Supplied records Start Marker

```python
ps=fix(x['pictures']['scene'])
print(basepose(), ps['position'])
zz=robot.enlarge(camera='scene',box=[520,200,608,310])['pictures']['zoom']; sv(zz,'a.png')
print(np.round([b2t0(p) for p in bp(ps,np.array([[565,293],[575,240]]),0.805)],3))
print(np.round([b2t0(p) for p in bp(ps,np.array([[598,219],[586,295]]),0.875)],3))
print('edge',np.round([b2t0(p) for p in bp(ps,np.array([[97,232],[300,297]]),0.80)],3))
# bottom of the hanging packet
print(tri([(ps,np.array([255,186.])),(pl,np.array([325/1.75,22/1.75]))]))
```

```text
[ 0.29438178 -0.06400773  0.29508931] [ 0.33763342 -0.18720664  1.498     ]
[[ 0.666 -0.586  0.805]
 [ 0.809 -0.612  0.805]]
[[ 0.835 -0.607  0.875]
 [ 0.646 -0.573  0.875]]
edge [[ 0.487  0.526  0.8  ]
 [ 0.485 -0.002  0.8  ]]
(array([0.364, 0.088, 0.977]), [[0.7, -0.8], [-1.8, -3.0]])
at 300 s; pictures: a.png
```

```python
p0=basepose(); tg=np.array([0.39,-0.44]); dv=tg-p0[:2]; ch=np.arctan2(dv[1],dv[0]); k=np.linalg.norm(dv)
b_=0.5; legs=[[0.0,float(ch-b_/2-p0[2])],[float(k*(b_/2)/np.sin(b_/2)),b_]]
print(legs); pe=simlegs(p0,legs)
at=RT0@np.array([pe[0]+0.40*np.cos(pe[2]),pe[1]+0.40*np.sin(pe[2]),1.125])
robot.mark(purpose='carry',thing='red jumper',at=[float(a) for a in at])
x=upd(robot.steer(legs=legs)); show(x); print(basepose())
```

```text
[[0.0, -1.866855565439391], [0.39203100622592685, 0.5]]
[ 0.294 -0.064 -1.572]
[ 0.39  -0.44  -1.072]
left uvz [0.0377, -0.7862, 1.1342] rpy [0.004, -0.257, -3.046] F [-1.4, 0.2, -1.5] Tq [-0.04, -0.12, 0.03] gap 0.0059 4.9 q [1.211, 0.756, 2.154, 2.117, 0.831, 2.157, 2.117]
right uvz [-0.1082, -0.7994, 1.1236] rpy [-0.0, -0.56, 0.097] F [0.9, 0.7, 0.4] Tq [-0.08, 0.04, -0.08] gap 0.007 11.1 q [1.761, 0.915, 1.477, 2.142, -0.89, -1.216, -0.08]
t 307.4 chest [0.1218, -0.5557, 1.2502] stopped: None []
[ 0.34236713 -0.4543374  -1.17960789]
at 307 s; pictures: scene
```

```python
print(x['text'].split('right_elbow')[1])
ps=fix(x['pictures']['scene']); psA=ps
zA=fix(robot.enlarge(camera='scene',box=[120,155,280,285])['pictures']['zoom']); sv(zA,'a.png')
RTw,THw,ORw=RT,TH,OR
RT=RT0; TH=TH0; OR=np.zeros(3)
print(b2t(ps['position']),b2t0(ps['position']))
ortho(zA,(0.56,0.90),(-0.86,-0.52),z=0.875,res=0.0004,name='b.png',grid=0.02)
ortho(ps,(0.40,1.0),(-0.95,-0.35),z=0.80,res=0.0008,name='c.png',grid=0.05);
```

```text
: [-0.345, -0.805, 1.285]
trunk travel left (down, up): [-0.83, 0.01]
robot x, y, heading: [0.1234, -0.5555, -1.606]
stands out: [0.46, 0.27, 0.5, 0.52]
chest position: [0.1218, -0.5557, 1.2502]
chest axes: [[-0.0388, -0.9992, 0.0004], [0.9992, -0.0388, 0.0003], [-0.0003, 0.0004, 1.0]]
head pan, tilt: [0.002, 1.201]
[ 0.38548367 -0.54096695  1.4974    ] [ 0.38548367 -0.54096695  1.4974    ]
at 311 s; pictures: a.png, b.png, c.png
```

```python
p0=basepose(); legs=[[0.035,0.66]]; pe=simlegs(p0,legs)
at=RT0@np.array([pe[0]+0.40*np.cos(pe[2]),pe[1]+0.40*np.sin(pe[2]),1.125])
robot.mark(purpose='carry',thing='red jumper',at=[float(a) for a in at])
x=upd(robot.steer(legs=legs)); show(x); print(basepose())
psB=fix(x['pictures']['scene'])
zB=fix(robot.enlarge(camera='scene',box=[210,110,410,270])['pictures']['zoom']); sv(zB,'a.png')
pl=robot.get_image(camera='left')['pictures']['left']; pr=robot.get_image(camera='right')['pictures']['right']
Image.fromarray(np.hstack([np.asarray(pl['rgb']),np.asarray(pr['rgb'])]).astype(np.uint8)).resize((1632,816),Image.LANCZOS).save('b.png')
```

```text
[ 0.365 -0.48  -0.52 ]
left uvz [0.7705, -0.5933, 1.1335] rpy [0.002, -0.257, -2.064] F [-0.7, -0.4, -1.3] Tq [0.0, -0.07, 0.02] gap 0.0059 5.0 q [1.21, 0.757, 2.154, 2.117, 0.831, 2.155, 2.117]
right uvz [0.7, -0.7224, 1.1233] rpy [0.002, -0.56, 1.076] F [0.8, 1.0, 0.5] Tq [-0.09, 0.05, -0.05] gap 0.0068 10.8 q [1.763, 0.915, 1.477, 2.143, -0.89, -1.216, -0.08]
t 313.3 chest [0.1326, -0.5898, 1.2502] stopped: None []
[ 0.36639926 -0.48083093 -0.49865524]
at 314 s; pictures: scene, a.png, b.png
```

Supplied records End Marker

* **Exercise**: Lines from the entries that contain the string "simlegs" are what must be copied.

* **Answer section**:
print(legs); pe=simlegs(p0,legs)
p0=basepose(); legs=[[0.035,0.66]]; pe=simlegs(p0,legs)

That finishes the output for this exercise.